Dang!!!
It's so stupid how everything goes fine for one half and gets more complicated than a blind guy watching a silent movie.
How did we go from being the best thing to insulting each other pettily and saying shit we don't mean.
I knew it was going to happen at some point but I never thought shit would go like this.
Since that Saturday things just started to drift between us.
I've been noticing but I never thought about it.
I didn't think that was even possible because I knew what we had went beyond that.
I try to move your mind from things but you don't even want to move your mind from them.
You prefer to sit and worry bout insignificant shit thinking you're the only one with complications.
I was the one that lost my virginity to you, how the hell do you think my dad will react when he finds out not even mentioning my mom.
You think I don't worry about that every single day?
You think it's not hard on my side? You think I wanna sit on my ass and watch us drift apart or shift apart? It's almost like you want the fucking breakup but you're thinking you don't want to hurt me.
Well look the fuck around you cause that's exactly what you're doing. I'm fucking emotionally unstable or bipolar if you wanna call it that.
Do you think I like snapping at you? Do you think I do it for fun? What the fuck is wrong with you Jefferson.

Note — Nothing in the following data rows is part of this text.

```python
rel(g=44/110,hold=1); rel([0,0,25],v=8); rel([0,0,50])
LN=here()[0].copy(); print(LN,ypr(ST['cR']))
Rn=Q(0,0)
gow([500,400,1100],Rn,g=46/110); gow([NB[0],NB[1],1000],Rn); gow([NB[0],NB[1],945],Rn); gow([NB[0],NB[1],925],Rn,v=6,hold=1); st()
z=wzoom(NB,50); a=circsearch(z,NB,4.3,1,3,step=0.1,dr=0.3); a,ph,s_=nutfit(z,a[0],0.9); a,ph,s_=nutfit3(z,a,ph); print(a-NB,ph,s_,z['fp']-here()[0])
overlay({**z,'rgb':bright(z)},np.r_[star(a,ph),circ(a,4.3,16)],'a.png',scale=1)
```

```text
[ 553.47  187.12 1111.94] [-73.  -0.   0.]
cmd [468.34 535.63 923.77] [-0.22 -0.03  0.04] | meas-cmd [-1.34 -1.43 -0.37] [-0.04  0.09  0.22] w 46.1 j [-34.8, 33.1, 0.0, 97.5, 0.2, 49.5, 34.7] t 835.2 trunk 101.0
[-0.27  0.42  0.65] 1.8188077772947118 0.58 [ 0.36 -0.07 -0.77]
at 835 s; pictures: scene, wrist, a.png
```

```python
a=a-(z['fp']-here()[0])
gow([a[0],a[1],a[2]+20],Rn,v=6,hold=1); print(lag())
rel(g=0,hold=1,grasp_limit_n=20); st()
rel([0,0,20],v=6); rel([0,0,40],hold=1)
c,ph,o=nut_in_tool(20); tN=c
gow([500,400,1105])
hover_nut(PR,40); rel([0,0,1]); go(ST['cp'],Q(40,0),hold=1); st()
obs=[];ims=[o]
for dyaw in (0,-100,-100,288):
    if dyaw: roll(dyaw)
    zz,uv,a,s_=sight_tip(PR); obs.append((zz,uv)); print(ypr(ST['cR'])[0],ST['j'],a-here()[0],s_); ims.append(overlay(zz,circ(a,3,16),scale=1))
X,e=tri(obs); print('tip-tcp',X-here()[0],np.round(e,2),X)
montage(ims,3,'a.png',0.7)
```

I try my best to control myself around people, but with you I feel like I don't even have to try to be anything. You said you loved me for who I am whether the fuck I'm bipolar or emotionally fragile.
But now you're using my weakness against me.
Telling me you wish you could be me for a day to see how much trouble I give you. But guess what, you wouldn't stand two hours of it.
I'm not like you Jeff, I'm not built like you. If you think you can be me and go through what I go through everyday then you're one heck of a strong person
That's what I try to be Jeff a fucking strong person. A person that has to face her fears without thinking bout the what ifs. A person that has to learn about the values of her life.
A person that has to accept herself for who she is. A person that has to know that people won't be by her side every time she cries or whimpers. A person that tries to understand things from two point of views.
A person that has to strive to be on the good side of people. A person that has to put aside her insecurities and deal with the real issues of life.
A person that has to accept herself for who she is. A person that has to hold her head up high and not let the words of people break her down, a person that has to keep it in her head that everything will be OK even if she knows that it won't.
Now not only do I have to worry about myself, but also my fucking relationship that's going down the drain. Knowing its the worse that could happen right now.
With you that's where my piece of mind, my other half, my solace, my comfort, my joy and my heart is and I'm not yet ready to let all that go, you may be but I'm not.
I mean haven't you noticed the changes. At first you used to look at me and have me shy, you used to touch me and have me surrender, you used to kiss me and have me melt right into your hands.
But right now I don't even feel shit!!!
You do those things these days like its a duty that you're tired of, there's no emotions even in our kisses, talks, or touches.
I remember how flirty you used to be Jeff.
You always used to steal kisses and said awkward but sweet things that turned me on. You used to like laying your head on my breasts and nuzzling my neck. But right now it seems as if we're strangers.
My distractions hardly work on you, and now you're accusing me of being the one letting us split.
You don't give a fuck anymore and last night when I didn't want to lose hope you told me to go right ahead.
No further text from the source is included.